China's economy is beginning to show signs of normalisation, IMF says

The slowdown in the first quarter is expected to be significant

A cyclist wearing a protective mask ridies near the CCTV building, left, in Beijing, China, on Tuesday, March 17, 2020. China suffered an even deeper slump than analysts feared at the start of the year as the coronavirus shuttered factories, shops and restaurants across the nation, underscoring the fallout now facing the global economy as the virus spreads around the world. Photographer: Qilai Shen/Bloomberg

China's economy is beginning to show some signs of normalisation after the full-blown shock caused by the coronavirus but stark risks remain, the International Monetary Fund said on the economic impact of the pandemic.

Most larger Chinese companies have reopened and many local staff have returned to work but infections could rise again as national and international travel resumes, the IMF officials said.

Outbreaks in other countries and financial market gyrations could also make consumers and companies wary of Chinese goods, just as the economy is getting back to work, they said.

The coronavirus, which has infected more than 270,000 people and killed more than 10,000, has wreaked havoc on the global economy. In China, the slowdown in the first quarter will be significant, leaving a deep mark on the full year, the IMF said.

"What started as a series of sudden stops in economic activity, quickly cascaded through the economy and morphed into a full-blown shock simultaneously impeding supply and demand," the IMF said, highlighting very weak industrial production and retail sales data in January and February.

But it said China's response thus far showed that the right policies made a difference in fighting the disease and mitigating its impact, albeit with tough economic trade-offs.

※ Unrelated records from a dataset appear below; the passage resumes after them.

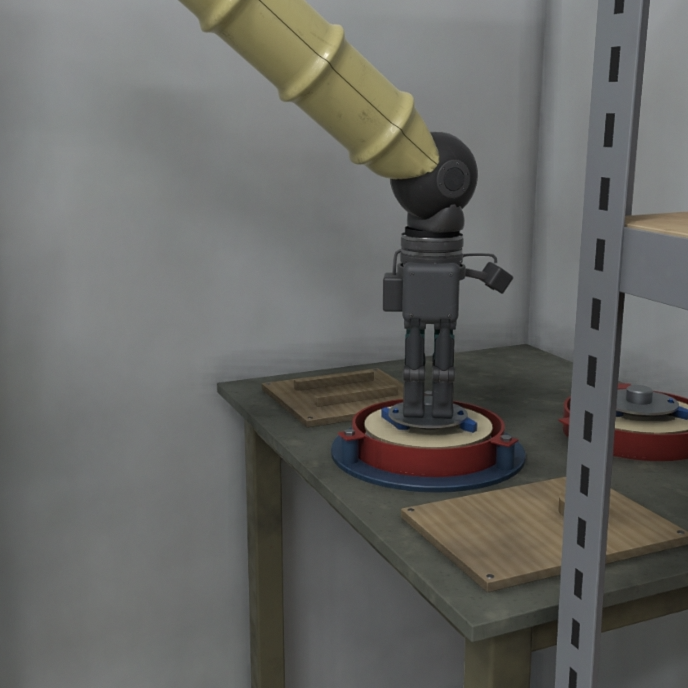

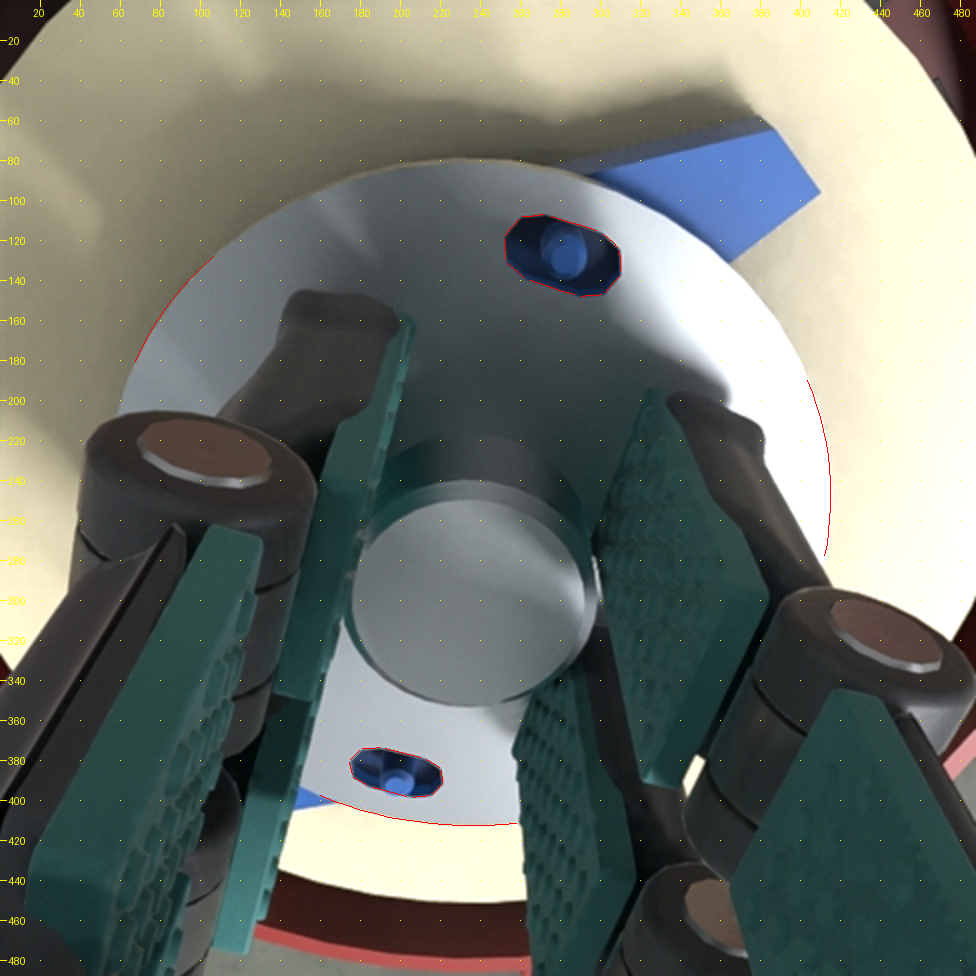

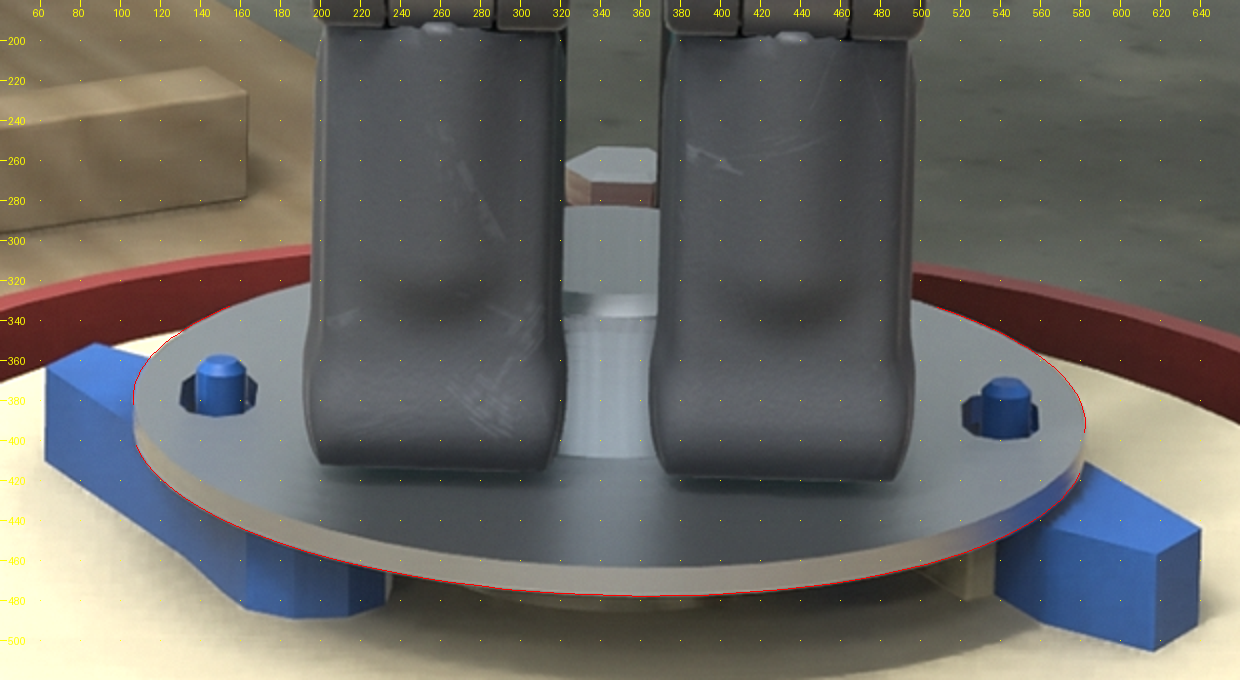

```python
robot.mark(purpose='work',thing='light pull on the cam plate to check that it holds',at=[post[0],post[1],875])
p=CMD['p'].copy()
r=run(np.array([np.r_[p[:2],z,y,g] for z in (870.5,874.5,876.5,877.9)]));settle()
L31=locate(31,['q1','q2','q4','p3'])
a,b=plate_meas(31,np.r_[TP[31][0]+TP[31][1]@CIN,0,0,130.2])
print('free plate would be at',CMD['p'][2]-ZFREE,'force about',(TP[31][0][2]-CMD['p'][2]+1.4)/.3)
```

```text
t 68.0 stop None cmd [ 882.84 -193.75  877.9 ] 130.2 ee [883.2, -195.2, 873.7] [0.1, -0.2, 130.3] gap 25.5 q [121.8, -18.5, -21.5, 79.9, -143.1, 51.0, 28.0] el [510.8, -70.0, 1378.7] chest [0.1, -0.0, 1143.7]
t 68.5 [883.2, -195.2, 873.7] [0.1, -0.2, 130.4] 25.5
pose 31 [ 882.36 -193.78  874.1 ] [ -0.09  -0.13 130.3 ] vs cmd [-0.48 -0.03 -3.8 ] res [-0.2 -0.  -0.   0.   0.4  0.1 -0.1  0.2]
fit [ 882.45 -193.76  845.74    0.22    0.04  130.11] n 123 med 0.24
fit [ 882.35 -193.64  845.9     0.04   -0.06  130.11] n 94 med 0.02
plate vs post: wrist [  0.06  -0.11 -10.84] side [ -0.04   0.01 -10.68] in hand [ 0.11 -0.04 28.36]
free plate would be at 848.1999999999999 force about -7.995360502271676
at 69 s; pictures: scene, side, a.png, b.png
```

China implemented strict constraints on movement at the national and local level at the height of the outbreak, devastating Hubei province where it originated but slowing the spread of the disease around the country, the fund said.

To mitigate the simultaneous shock caused to households, businesses, financial institutions and markets, Chinese policymakers quickly stepped in and supported vulnerable households and small businesses by waiving social security fees, utility bills and channeling credit through FinTech companies.

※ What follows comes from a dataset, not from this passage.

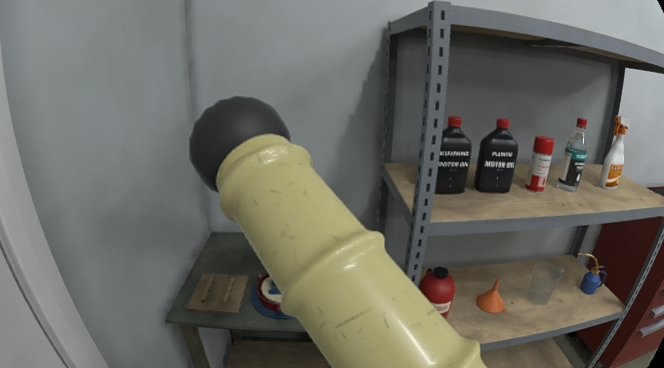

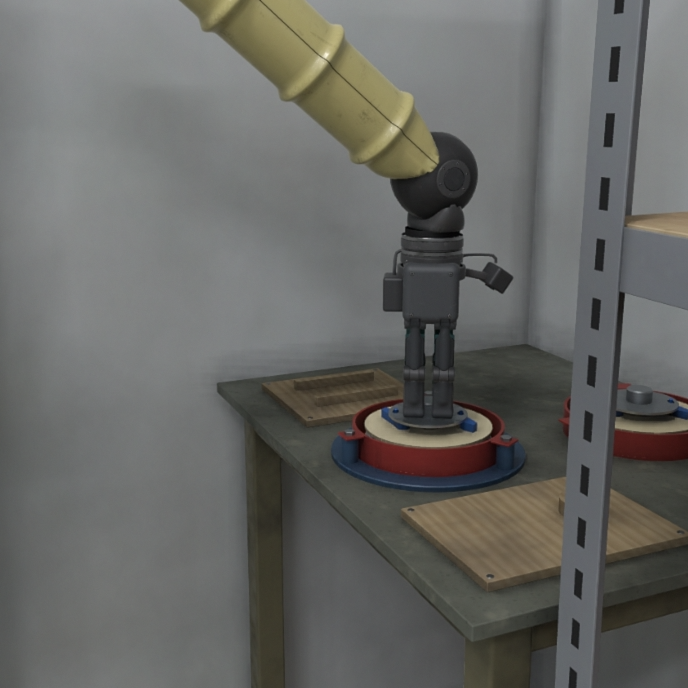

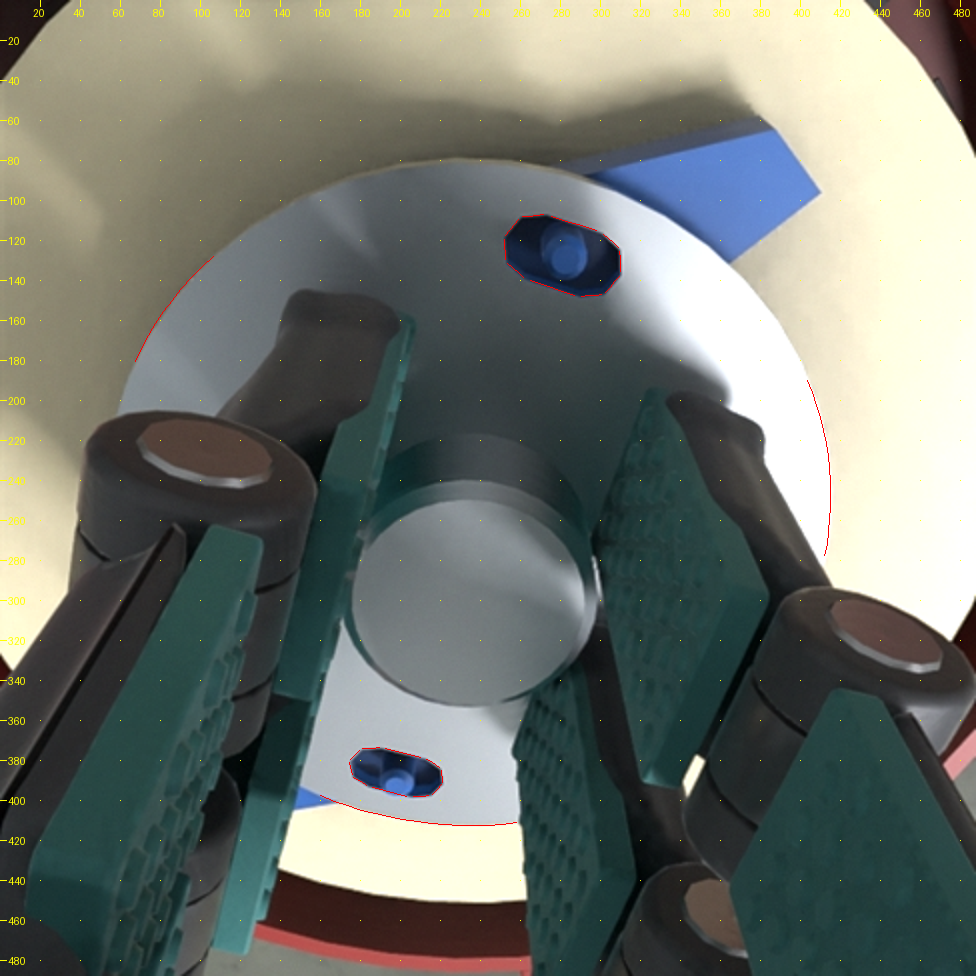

They also arranged subsidised credit to support scaling up production of medical equipment, backstopped interbank markets and supported companies under pressure, the officials said.

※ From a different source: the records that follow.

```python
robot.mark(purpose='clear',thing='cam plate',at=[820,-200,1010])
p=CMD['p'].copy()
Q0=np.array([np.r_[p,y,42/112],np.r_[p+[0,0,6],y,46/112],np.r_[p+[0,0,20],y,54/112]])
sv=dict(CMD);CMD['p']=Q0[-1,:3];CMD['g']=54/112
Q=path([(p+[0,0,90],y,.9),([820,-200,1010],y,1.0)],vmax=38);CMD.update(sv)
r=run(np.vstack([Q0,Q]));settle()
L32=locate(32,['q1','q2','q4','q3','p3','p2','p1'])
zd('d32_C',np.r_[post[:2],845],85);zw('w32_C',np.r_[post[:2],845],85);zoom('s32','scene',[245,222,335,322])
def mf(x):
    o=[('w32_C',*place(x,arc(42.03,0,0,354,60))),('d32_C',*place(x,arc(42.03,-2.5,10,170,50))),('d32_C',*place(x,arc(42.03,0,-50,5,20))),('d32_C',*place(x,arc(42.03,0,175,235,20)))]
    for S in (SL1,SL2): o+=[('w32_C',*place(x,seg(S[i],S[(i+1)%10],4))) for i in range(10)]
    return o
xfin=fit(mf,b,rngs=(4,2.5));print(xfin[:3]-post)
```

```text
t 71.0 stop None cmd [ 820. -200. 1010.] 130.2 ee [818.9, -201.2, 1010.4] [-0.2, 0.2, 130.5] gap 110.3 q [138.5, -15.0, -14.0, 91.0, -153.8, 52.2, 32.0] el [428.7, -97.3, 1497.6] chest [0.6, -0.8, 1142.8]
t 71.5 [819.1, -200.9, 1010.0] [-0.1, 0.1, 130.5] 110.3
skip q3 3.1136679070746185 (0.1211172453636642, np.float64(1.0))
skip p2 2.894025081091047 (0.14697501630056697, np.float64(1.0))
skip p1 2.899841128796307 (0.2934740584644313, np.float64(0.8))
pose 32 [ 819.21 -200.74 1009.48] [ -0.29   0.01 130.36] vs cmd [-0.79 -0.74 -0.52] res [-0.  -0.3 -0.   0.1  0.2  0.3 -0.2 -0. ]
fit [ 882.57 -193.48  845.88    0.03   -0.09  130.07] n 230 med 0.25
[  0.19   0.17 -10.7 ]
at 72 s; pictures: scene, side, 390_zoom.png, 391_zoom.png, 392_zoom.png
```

The authorities worked closely with banks too, incentivising them to lend to smaller companies and providing targetted cuts to reserve requirements, while continuing to lend generously to larger companies and state-owned enterprises, the IMF said.

Given the ongoing economic risks, Chinese policymakers needed to be ready to continue to support growth and financial stability, if needed, and to co-ordinate internationally, given the global nature of the outbreak, the IMF said.

One opportunity to co-ordinate the international response would be through the world's 20 major economies (G20), but divisions within the group could undercut those prospects, experts say.